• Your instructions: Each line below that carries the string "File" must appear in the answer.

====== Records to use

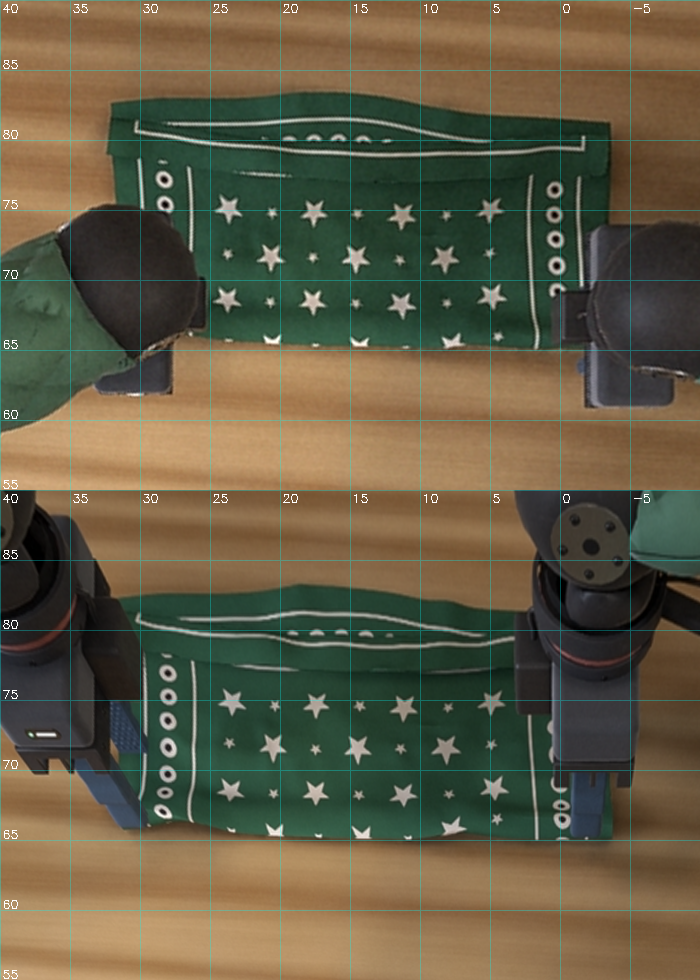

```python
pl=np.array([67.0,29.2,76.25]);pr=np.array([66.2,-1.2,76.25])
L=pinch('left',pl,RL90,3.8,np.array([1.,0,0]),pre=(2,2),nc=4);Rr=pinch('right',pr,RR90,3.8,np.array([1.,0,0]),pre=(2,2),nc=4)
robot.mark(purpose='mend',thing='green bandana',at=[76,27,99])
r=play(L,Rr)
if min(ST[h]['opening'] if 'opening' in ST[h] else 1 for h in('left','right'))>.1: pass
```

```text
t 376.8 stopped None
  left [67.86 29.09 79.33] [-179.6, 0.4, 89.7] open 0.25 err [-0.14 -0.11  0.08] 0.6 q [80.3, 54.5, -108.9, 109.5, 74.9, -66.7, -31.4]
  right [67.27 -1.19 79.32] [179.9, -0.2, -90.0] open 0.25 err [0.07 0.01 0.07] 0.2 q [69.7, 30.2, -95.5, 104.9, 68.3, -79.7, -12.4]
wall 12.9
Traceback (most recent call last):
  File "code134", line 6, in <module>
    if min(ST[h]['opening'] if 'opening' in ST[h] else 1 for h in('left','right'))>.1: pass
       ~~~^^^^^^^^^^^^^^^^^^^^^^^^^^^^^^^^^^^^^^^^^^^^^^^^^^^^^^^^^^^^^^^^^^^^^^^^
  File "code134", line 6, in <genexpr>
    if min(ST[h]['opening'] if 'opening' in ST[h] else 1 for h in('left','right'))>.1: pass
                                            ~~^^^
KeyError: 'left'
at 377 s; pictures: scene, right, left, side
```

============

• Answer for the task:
  File "code134", line 6, in <module>
  File "code134", line 6, in <genexpr>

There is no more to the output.